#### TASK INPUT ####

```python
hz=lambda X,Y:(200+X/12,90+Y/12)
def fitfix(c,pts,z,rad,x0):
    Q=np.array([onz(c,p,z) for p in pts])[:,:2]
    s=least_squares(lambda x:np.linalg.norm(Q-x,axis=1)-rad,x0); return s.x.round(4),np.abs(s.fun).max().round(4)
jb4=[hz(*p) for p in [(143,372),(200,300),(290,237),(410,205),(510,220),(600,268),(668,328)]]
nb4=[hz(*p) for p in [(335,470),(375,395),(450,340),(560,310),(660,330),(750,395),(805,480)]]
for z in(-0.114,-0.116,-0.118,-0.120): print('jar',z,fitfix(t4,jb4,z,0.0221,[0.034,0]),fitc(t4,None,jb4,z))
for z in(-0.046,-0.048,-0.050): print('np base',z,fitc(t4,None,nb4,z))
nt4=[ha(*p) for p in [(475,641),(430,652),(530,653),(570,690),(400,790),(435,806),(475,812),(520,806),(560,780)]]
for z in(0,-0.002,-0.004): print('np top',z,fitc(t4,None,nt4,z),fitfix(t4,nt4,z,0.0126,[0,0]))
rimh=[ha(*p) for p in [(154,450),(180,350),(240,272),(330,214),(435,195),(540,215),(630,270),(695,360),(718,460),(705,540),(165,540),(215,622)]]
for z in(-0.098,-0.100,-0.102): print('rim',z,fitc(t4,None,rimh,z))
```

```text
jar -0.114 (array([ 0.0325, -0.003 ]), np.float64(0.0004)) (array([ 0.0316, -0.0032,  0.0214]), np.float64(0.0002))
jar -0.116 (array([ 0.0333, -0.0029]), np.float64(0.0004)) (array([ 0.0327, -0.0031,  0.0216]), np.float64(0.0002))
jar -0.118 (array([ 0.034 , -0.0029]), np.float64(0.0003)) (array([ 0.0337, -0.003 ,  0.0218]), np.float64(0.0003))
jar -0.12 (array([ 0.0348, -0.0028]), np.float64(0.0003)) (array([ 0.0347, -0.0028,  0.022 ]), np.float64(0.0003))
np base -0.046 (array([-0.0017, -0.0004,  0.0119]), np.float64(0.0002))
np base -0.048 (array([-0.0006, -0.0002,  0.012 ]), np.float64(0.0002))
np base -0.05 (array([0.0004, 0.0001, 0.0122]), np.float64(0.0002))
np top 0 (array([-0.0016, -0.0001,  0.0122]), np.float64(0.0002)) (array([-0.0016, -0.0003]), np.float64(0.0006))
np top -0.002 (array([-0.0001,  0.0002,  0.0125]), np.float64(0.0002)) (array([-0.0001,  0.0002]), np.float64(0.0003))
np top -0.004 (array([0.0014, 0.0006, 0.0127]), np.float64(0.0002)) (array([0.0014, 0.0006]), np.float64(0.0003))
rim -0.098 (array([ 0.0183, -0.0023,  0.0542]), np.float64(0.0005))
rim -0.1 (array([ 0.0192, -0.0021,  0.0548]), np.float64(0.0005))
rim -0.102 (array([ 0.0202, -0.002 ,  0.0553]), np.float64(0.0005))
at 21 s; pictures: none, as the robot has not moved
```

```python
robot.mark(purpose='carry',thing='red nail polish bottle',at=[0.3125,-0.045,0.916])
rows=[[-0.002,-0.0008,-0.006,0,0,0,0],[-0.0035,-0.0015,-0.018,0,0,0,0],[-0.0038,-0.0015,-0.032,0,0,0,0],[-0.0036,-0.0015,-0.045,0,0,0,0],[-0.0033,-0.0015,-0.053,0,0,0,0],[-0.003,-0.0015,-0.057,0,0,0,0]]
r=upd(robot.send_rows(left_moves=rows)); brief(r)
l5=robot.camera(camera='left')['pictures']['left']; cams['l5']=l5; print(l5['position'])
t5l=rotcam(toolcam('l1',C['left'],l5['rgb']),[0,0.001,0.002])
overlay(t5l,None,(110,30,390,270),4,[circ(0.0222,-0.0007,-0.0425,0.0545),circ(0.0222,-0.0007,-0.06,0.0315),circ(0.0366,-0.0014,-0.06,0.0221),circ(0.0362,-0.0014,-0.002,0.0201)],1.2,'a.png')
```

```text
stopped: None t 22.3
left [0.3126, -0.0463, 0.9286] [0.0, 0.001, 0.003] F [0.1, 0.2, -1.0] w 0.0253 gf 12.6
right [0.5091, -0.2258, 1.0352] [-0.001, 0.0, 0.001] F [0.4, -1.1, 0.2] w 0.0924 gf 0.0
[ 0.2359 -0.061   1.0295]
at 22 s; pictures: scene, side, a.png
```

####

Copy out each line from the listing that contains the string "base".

for z in(-0.046,-0.048,-0.050): print('np base',z,fitc(t4,None,nb4,z))
np base -0.046 (array([-0.0017, -0.0004,  0.0119]), np.float64(0.0002))
np base -0.048 (array([-0.0006, -0.0002,  0.012 ]), np.float64(0.0002))
np base -0.05 (array([0.0004, 0.0001, 0.0122]), np.float64(0.0002))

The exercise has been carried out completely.